The evidence simply doesn’t support the free market approach DeVos has championed in Michigan and in her national advocacy efforts. While each piece of evidence I’ve discussed has some limitations, collectively, they present a strong case against DeVos’s ideas. To argue that she has been even moderately successful with her approach, we would have to ignore the legitimate concerns of local and national charter reformers who know the city well, and ignore the possibility that Detroit charters are taking advantage of loose oversight by cherry-picking students, and ignore the very low test score growth in Detroit compared with other cities on the urban NAEP, and ignore the policy alternatives that seem to work better (for example, closing low-performing charter schools), and ignore the very low scores to which Detroit charters are being compared, and ignore the negative effects of virtual schools, and ignore the negative effects of the only statewide voucher programs that provide the best comparisons with DeVos’s national agenda.
That’s a lot to stomach. I don’t usually step out so strongly for or against a given idea—or in this case, a nominee. I only do so when I believe the evidence is overwhelming. This is one of those times.
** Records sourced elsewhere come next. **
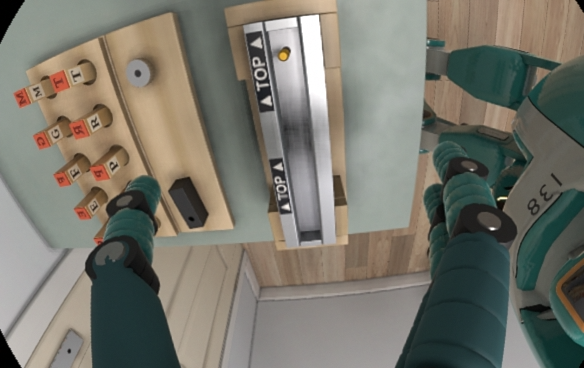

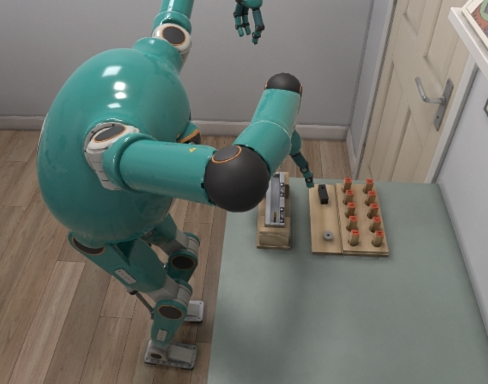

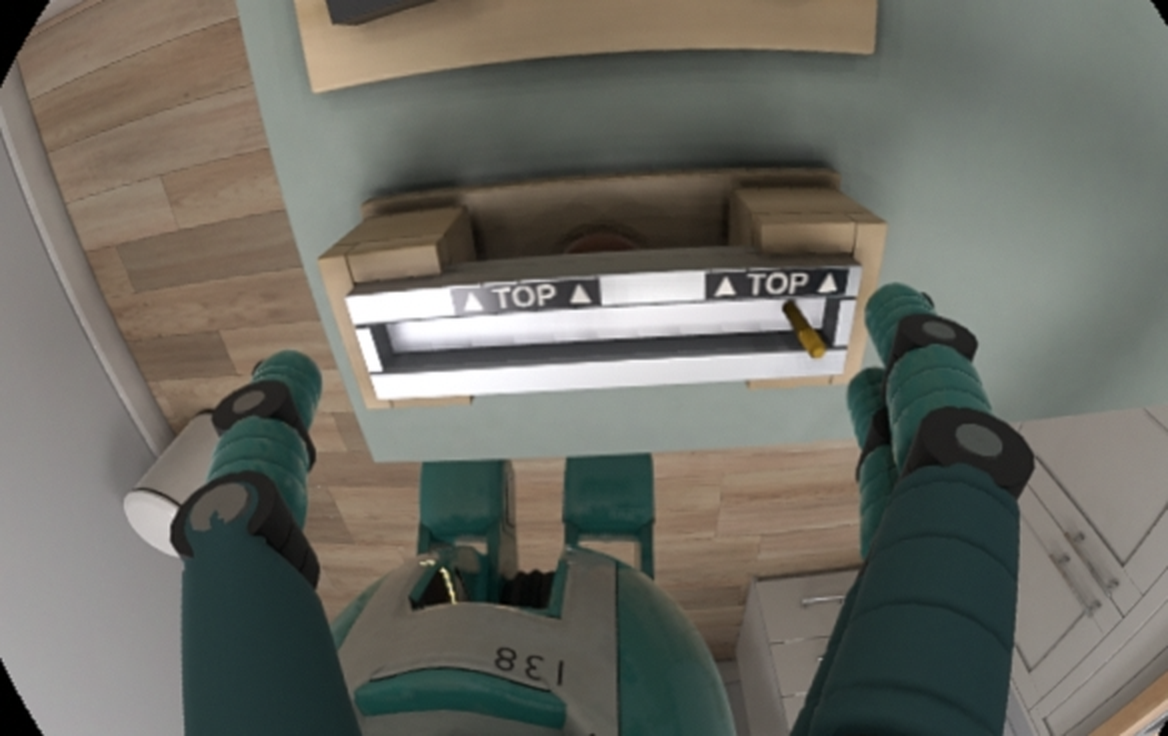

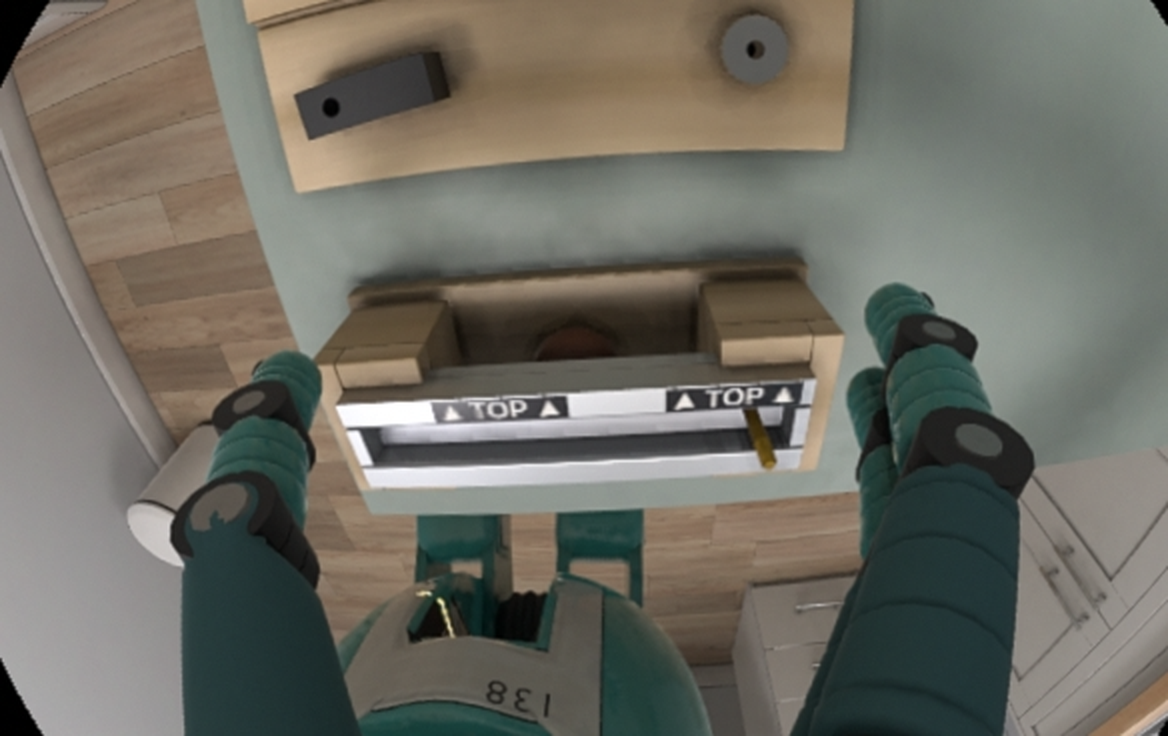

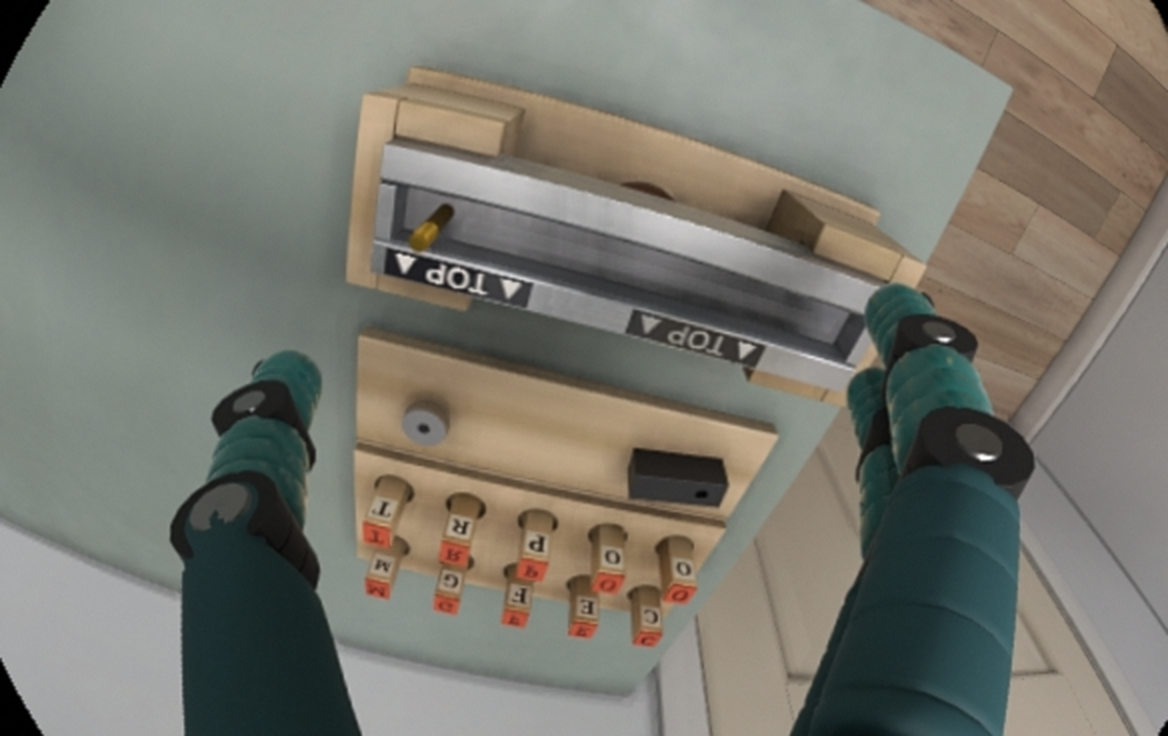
In addition to evidence, there is an important place for ideology. I agree, for example, with many charter and voucher advocates that freedom of choice is an important value. But that is not a justification to confirm DeVos. We can have choice and government oversight, too—in fact, as we have found in New Orleans, oversight can lead to more and better choices. The best evidence suggests that, at least in urban areas, a regulated charter sector can substantially improve results, much more than we have seen in Detroit. Moreover, maintaining a significant role for government will help ensure that we meet crucial public ends that markets alone are unlikely to support—especially equal opportunity for all students. At the very least, the government has a fiduciary responsibility to oversee the use of public revenues and ensure that schools are using them well.
This brings us full circle back to my New York Times piece. I hope it’s clear now why I concluded that the DeVos nomination was a “triumph of ideology over evidence.” Where school reform is needed, choice with accountability works better to achieve the wide range of goals we have for education than a free market ideology that relies on choice alone.
There are several criteria we might use to judge’s DeVos’s candidacy, but if the goal is to improve measureable student results, the evidence votes no.
— Doug Harris
Douglas N. Harris, a professor of economics at Tulane University, is the founding director of the Education Research Alliance for New Orleans and a nonresident senior fellow at the Brookings Institution.